朵步见我落泪,心有不忍,软化了口气道:“我也不是要责备你,只是我们处境艰难,事事都得小心谨慎,由不得自己的心意胡来啊。你是北邱的公主,你就要背负起整个北邱的荣辱,以后,我会寸步不离的跟着你的,不会再让你只身犯险。”
又一滴眼泪砸在手背上,我泪眼蒙眬的低着头,小声道:“我只是想家了。想纂叔叔,想阿诏、想我那只小狼崽子……我只是想去找北邱的使节,让他们替我给纂叔叔带句话……”
“可你为何不事先与我商量,而是故意将我支开再一个人跑出去。”朵步直言打断。
我低声道:“我怕你会拦着我,不让我出去。”
朵步哑然失笑,再没心思对我说教,蹭的一下直起身来,头也不回的出了门。我泪意悠然,目送她离开后,便扭过身静看窗外雨打花落。
转眼又是半月。
前些日子因和朵步闹了矛盾,两人都憋着一股气不去和解,如此僵持不下,已经过了好些时候。朵步话少,看似温柔淑雅,实际上性子古怪得紧,她好脾气也是挑着人才有的,而对我,却是她好脾气的一个例外,管教甚严。看似好说话,发起脾气却很是吓人,训人的大道理一筐接着一筐的,那日她破天荒的说了这么多话,直说得我叫苦埋怨耳朵起茧头发晕。本想出去走走一扫多日愁苦,却因为在南瞻人生地不熟,出去闲逛容易走丢,就只能作罢。
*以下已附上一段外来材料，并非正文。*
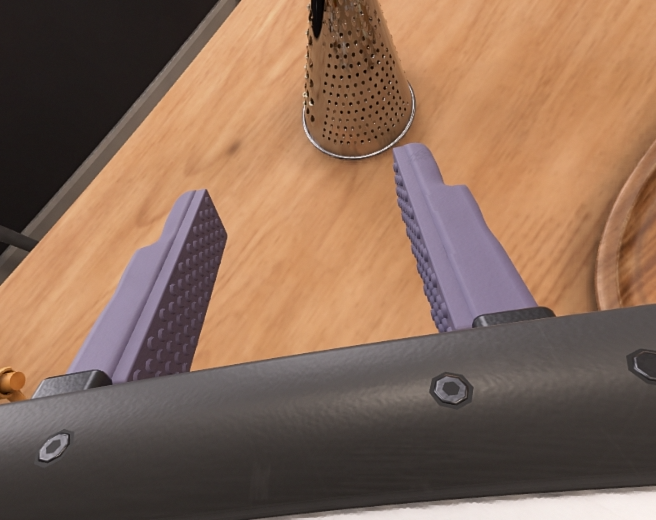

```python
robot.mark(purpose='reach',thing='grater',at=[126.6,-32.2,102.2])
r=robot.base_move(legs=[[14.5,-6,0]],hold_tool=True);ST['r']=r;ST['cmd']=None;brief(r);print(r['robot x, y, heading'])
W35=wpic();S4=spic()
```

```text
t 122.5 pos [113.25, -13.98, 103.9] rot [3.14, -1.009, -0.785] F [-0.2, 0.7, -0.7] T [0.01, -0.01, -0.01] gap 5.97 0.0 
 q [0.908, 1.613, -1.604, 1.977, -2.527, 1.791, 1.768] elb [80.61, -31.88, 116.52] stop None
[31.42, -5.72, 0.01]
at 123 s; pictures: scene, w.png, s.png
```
垂目回忆,还是在北邱那些年最是自在。我和朵步念叨着北邱的酥油饼,马奶茶,记挂着和阿诏一起养的那只小狼长壮了多少。朵步一言不发听我倾吐,等我说够了才宽慰道:“既来之则安之。”
扶额伤神,却已完全明白自己所处的环境,回去北邱显然已经成了奢望。
湖畔的杨柳绿了又黄,亘古不变的日夜交替,四季更迭。于我而言,枯坐深庭打发日子这是万万活不成的,总得去找点事情做才能解去这被困的烦闷。但话又说回来,吟诗作画我不会,参禅悟道不感兴趣,刺绣绘画更是没心肠。直到有一天,我闲来无事拨弄了一把闲置已久的筝,花抚偶然间听到,立马兴高采烈地跑去向长极的母亲永河王妃禀告,说终于找到我的兴趣所在。
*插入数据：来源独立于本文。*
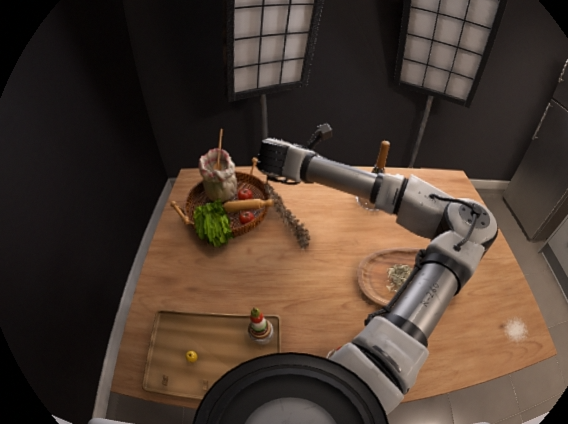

在南瞻,我一切事物都由永河王夫妇操持,等同于我暂时的高等管家。永河王妃初见我时便很喜欢,对这个娇娇柔柔的(我自以为的)小姑娘甚是疼爱,见我的日子过得枯燥也觉不忍,又怕我忧郁成疾,越发上了心去给我寻乐子,只是一直苦于不能投其所好。
花抚把话送去的第二天,展华宫中便来了个教古筝的琴师。
其实,我只是太无聊了,哪里会得什么抑郁,她这般热心肠倒叫我有些不好意思了。不过学琴倒是乐意的,在北邱时也学过几天箜篌,想想都是乐器,一通百通,况且自己还有底子再学起来应该不难,也就答应了。从那以后,我便天天鼓捣这把古筝,在枯燥无味的生活里,不过是多添了一项无趣的任务罢了。
永河王府和展华宫比邻而居,中间只隔着一堵墙。
我在展华宫里的生活起居,衣食住行,皆有永河王府一手操持。永河王夫妇待我很好,尤其是永河王妃安平对我更是出奇的好。那是个热心淳厚之人,脸上时常挂着笑,平易近人,时时热络的拉着我嘘寒问暖,宽慰开导。从上到下,从里到外,为我将一切事物安排妥当,就是打点府中寝食的花抚,也是她亲自送来的。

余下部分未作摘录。